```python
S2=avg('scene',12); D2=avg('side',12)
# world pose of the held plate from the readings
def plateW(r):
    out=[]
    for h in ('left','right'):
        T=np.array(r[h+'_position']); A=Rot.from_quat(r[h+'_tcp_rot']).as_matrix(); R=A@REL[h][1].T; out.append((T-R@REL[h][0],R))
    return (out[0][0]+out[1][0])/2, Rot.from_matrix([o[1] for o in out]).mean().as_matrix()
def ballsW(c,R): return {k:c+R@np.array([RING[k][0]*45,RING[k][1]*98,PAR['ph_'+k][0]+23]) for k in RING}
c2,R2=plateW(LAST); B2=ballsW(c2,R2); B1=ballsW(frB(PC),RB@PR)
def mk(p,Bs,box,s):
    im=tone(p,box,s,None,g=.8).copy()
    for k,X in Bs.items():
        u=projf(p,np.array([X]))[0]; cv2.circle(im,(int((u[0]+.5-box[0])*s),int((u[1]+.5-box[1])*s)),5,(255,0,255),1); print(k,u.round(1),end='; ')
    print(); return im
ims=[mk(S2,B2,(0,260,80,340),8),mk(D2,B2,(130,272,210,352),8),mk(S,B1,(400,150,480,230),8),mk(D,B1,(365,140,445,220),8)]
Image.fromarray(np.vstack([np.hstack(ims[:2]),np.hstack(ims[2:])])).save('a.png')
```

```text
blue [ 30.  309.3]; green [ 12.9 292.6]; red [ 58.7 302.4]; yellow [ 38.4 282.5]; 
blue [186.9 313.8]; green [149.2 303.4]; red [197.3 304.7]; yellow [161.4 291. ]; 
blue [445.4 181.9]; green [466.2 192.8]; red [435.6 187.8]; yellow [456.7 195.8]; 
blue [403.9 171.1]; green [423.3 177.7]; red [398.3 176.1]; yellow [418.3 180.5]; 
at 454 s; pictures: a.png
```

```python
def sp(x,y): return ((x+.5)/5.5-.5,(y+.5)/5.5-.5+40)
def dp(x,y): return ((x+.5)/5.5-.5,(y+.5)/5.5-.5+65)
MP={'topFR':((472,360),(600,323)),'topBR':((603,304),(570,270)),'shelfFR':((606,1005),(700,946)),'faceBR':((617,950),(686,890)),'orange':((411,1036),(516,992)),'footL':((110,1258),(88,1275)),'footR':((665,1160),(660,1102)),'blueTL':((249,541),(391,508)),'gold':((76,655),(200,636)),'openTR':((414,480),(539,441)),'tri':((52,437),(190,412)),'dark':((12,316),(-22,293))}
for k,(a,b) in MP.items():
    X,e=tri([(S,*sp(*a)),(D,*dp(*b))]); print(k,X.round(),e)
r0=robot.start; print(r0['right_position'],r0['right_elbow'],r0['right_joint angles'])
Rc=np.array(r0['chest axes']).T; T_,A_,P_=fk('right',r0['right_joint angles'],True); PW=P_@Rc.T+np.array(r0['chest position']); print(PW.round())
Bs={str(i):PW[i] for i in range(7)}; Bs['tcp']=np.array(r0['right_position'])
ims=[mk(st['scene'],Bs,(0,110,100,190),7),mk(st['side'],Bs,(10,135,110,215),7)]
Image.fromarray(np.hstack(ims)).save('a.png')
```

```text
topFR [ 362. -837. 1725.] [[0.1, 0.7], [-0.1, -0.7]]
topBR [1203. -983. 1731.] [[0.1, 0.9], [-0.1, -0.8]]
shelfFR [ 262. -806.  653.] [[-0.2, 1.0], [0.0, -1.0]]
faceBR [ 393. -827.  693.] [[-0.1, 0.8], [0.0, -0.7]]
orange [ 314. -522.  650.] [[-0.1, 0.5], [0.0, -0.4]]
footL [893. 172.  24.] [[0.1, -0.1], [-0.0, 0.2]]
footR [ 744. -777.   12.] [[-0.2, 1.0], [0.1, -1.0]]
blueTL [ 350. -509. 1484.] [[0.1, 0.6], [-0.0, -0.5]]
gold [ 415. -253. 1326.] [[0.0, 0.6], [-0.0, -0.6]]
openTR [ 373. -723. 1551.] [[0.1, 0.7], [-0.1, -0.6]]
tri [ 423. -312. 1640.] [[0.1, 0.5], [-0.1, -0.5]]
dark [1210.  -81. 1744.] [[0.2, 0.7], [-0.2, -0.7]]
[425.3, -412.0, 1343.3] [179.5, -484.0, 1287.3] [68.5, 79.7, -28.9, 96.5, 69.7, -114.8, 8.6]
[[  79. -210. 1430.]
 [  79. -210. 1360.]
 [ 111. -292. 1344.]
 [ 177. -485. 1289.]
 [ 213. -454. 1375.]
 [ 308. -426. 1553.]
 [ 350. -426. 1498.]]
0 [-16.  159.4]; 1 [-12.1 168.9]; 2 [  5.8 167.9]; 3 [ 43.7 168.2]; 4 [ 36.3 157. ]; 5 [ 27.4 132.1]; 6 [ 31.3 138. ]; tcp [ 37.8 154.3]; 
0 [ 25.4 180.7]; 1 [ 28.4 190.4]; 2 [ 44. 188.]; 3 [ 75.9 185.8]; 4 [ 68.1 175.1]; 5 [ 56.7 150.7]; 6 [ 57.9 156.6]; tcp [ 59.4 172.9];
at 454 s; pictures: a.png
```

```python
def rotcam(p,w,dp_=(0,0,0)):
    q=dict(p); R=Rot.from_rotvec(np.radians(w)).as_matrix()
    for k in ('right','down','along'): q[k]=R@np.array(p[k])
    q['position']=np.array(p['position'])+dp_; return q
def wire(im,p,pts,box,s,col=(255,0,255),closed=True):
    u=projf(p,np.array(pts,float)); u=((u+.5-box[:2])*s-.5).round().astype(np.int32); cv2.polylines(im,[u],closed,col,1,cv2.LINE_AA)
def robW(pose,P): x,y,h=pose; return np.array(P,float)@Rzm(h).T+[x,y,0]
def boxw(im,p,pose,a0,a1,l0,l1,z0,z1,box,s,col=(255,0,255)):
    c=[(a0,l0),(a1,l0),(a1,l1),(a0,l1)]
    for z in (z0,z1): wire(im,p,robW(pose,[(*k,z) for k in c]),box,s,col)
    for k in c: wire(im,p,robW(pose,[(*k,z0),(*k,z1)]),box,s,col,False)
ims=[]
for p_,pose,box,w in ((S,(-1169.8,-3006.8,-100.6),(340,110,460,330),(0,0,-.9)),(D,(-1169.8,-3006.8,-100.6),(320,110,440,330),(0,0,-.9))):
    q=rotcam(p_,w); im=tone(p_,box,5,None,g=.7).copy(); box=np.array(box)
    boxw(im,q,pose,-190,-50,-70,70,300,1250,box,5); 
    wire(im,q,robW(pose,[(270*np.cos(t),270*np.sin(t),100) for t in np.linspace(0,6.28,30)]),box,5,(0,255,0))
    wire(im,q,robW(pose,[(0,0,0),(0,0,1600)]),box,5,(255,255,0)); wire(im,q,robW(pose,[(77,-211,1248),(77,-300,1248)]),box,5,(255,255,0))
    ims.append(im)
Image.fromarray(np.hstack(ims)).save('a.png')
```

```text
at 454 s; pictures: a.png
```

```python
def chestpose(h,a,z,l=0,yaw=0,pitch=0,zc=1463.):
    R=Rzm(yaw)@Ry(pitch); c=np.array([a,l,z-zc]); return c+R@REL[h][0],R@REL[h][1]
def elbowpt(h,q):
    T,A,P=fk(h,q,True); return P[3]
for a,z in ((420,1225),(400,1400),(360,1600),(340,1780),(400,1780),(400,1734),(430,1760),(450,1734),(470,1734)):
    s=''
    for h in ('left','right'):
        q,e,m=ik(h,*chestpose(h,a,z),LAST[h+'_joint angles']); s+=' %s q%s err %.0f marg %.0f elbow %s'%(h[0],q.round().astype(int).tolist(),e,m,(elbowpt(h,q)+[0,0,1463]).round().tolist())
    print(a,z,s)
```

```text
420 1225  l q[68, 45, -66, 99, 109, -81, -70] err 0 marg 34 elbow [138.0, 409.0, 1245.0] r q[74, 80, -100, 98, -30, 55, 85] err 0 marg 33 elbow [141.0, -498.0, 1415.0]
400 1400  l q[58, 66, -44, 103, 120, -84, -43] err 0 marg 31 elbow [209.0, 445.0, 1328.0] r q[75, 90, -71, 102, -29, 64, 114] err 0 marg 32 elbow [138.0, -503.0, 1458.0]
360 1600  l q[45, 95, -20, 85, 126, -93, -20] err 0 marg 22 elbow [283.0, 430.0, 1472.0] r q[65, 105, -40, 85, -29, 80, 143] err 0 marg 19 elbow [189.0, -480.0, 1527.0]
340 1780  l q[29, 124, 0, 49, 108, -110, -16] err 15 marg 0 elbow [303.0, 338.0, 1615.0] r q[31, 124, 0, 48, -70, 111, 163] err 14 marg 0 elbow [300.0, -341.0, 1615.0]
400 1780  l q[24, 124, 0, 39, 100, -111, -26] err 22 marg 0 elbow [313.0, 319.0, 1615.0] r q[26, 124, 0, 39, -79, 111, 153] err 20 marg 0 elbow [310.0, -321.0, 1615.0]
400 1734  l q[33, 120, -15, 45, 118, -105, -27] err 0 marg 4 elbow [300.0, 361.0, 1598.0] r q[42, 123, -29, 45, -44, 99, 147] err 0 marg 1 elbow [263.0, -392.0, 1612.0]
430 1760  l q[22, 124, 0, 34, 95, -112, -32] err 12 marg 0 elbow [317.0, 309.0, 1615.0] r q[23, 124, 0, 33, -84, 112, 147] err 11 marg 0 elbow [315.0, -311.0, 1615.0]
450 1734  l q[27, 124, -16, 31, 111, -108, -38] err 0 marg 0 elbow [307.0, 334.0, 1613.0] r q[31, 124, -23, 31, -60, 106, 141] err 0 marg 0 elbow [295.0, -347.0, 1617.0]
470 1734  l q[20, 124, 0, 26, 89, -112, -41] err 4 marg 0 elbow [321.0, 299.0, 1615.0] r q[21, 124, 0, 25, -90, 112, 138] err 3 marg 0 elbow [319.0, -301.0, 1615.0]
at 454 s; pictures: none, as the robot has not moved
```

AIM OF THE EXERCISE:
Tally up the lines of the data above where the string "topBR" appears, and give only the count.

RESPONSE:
2